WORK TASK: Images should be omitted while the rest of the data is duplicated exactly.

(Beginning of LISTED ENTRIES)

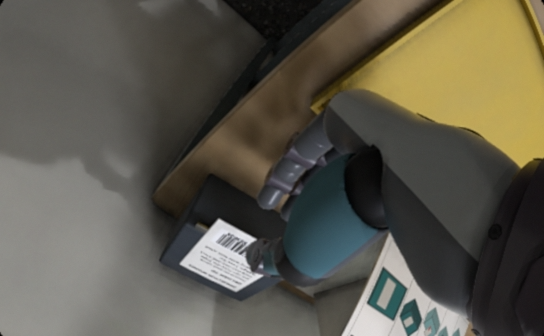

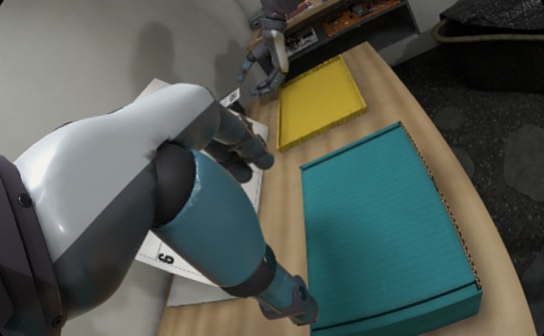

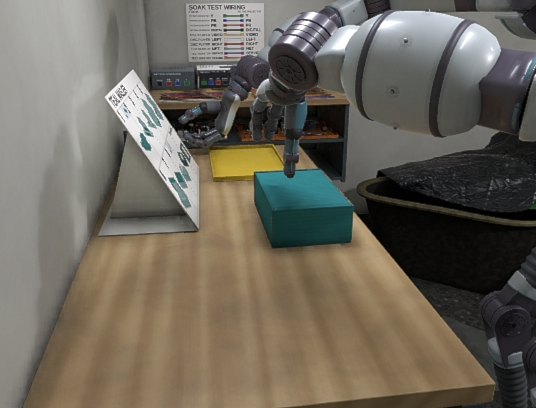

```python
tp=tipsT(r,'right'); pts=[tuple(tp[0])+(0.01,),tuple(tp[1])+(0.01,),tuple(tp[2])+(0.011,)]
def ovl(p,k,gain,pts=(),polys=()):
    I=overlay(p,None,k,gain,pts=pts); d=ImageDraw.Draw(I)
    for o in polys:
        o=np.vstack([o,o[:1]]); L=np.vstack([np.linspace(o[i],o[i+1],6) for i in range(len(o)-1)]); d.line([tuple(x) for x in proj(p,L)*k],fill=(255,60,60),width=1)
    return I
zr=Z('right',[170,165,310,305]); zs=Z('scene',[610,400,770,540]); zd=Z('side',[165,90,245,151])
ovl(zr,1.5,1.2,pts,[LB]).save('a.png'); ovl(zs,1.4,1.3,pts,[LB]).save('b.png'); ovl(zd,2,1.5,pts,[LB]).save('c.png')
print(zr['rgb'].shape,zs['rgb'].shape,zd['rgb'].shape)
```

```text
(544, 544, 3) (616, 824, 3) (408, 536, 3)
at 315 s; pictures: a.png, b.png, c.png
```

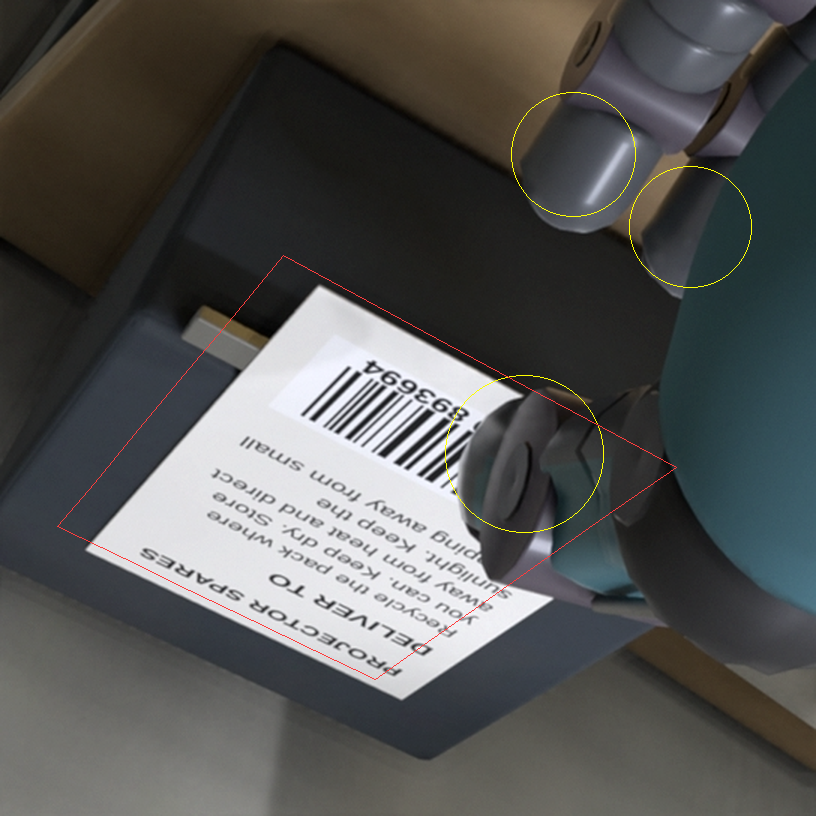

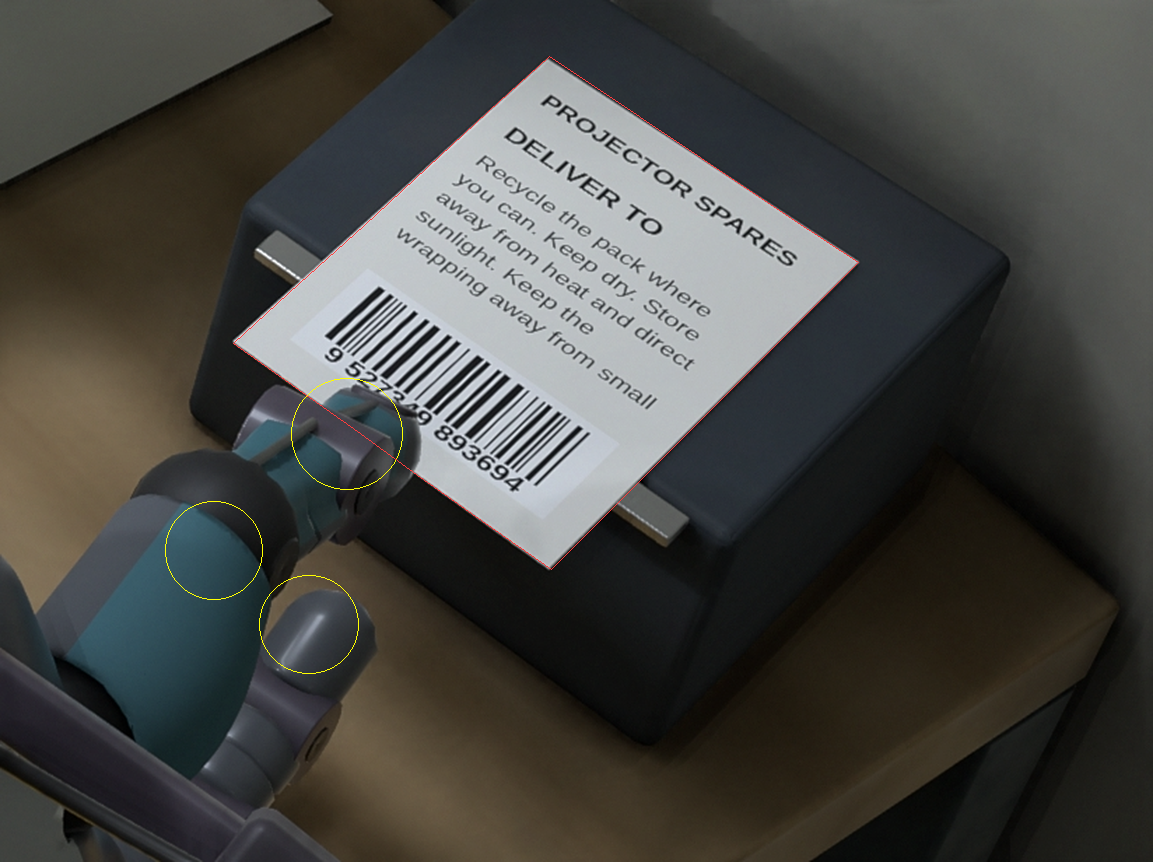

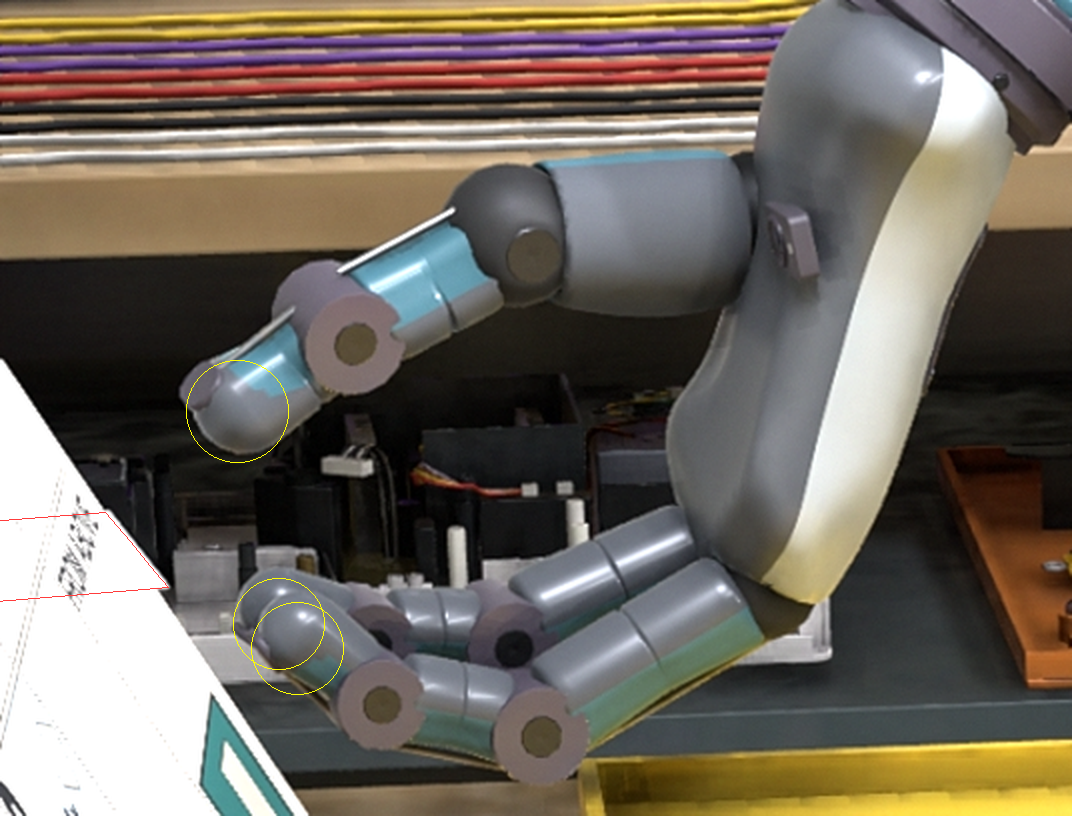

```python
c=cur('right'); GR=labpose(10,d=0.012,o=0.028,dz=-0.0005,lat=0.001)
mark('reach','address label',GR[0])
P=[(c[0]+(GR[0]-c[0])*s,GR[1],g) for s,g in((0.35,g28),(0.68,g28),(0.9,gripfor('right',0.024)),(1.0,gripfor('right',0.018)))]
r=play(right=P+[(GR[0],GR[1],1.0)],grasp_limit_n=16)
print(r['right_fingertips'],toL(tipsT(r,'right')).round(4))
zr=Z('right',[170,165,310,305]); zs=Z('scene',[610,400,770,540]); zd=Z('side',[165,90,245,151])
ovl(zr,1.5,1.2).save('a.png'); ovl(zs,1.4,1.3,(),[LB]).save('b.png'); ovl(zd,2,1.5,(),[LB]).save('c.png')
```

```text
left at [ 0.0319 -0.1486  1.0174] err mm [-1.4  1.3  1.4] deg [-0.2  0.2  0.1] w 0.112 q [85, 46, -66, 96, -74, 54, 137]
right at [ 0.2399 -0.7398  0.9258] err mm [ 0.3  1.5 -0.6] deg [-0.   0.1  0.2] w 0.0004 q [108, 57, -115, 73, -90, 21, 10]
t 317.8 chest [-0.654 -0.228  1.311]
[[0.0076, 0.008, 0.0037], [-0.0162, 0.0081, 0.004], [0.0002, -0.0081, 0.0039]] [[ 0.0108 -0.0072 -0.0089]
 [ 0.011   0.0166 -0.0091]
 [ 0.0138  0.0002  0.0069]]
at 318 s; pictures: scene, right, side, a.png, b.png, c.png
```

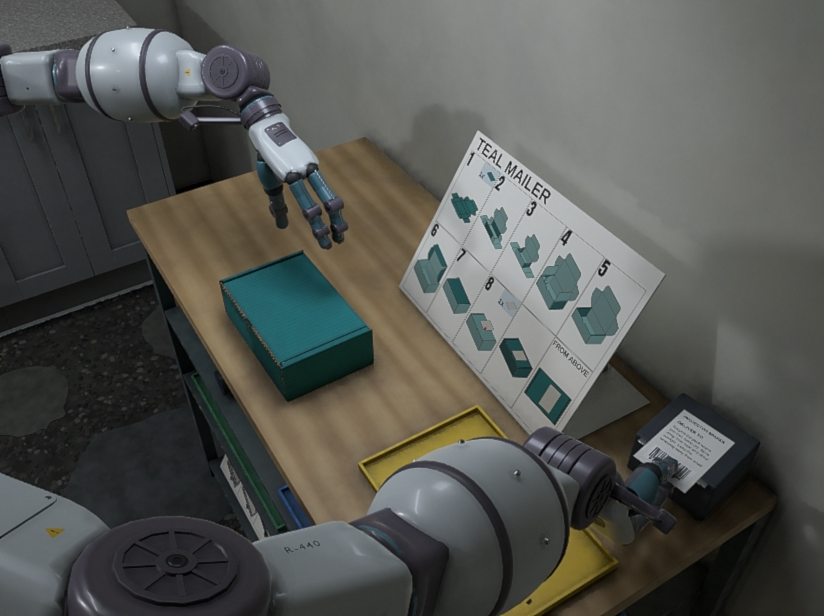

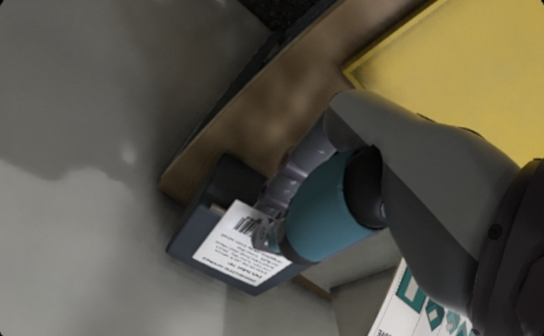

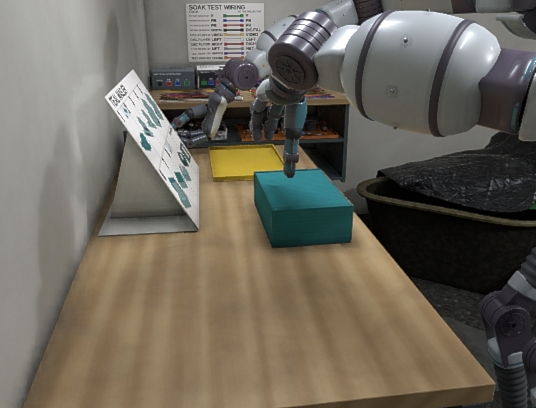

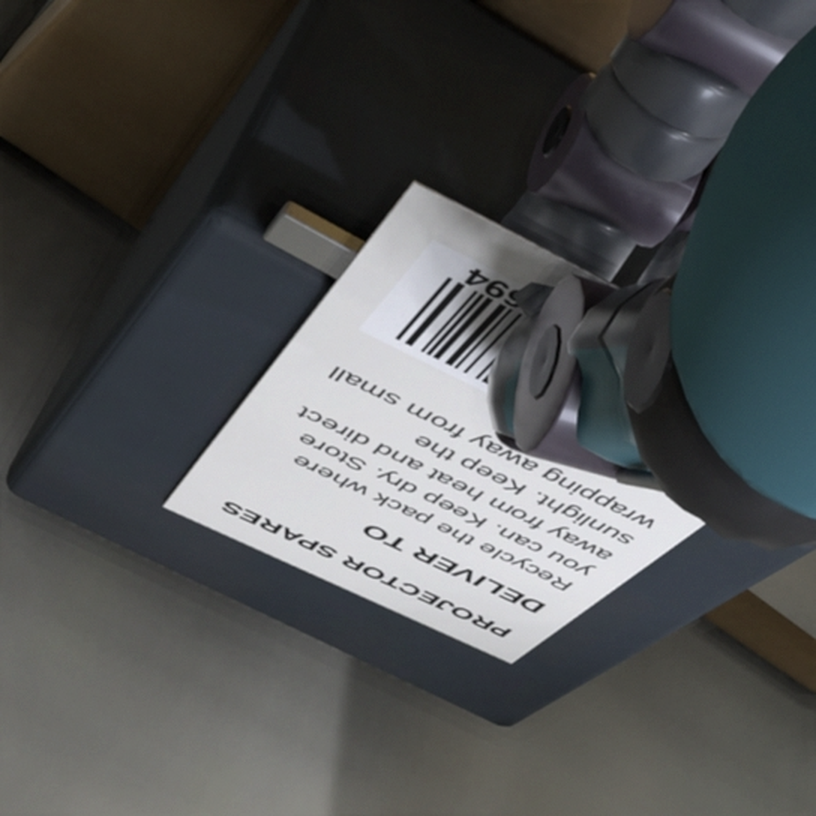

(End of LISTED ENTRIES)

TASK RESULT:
```python
tp=tipsT(r,'right'); pts=[tuple(tp[0])+(0.01,),tuple(tp[1])+(0.01,),tuple(tp[2])+(0.011,)]
def ovl(p,k,gain,pts=(),polys=()):
    I=overlay(p,None,k,gain,pts=pts); d=ImageDraw.Draw(I)
    for o in polys:
        o=np.vstack([o,o[:1]]); L=np.vstack([np.linspace(o[i],o[i+1],6) for i in range(len(o)-1)]); d.line([tuple(x) for x in proj(p,L)*k],fill=(255,60,60),width=1)
    return I
zr=Z('right',[170,165,310,305]); zs=Z('scene',[610,400,770,540]); zd=Z('side',[165,90,245,151])
ovl(zr,1.5,1.2,pts,[LB]).save('a.png'); ovl(zs,1.4,1.3,pts,[LB]).save('b.png'); ovl(zd,2,1.5,pts,[LB]).save('c.png')
print(zr['rgb'].shape,zs['rgb'].shape,zd['rgb'].shape)
```

```text
(544, 544, 3) (616, 824, 3) (408, 536, 3)
at 315 s; pictures: a.png, b.png, c.png
```




```python
c=cur('right'); GR=labpose(10,d=0.012,o=0.028,dz=-0.0005,lat=0.001)
mark('reach','address label',GR[0])
P=[(c[0]+(GR[0]-c[0])*s,GR[1],g) for s,g in((0.35,g28),(0.68,g28),(0.9,gripfor('right',0.024)),(1.0,gripfor('right',0.018)))]
r=play(right=P+[(GR[0],GR[1],1.0)],grasp_limit_n=16)
print(r['right_fingertips'],toL(tipsT(r,'right')).round(4))
zr=Z('right',[170,165,310,305]); zs=Z('scene',[610,400,770,540]); zd=Z('side',[165,90,245,151])
ovl(zr,1.5,1.2).save('a.png'); ovl(zs,1.4,1.3,(),[LB]).save('b.png'); ovl(zd,2,1.5,(),[LB]).save('c.png')
```

```text
left at [ 0.0319 -0.1486  1.0174] err mm [-1.4  1.3  1.4] deg [-0.2  0.2  0.1] w 0.112 q [85, 46, -66, 96, -74, 54, 137]
right at [ 0.2399 -0.7398  0.9258] err mm [ 0.3  1.5 -0.6] deg [-0.   0.1  0.2] w 0.0004 q [108, 57, -115, 73, -90, 21, 10]
t 317.8 chest [-0.654 -0.228  1.311]
[[0.0076, 0.008, 0.0037], [-0.0162, 0.0081, 0.004], [0.0002, -0.0081, 0.0039]] [[ 0.0108 -0.0072 -0.0089]
 [ 0.011   0.0166 -0.0091]
 [ 0.0138  0.0002  0.0069]]
at 318 s; pictures: scene, right, side, a.png, b.png, c.png
```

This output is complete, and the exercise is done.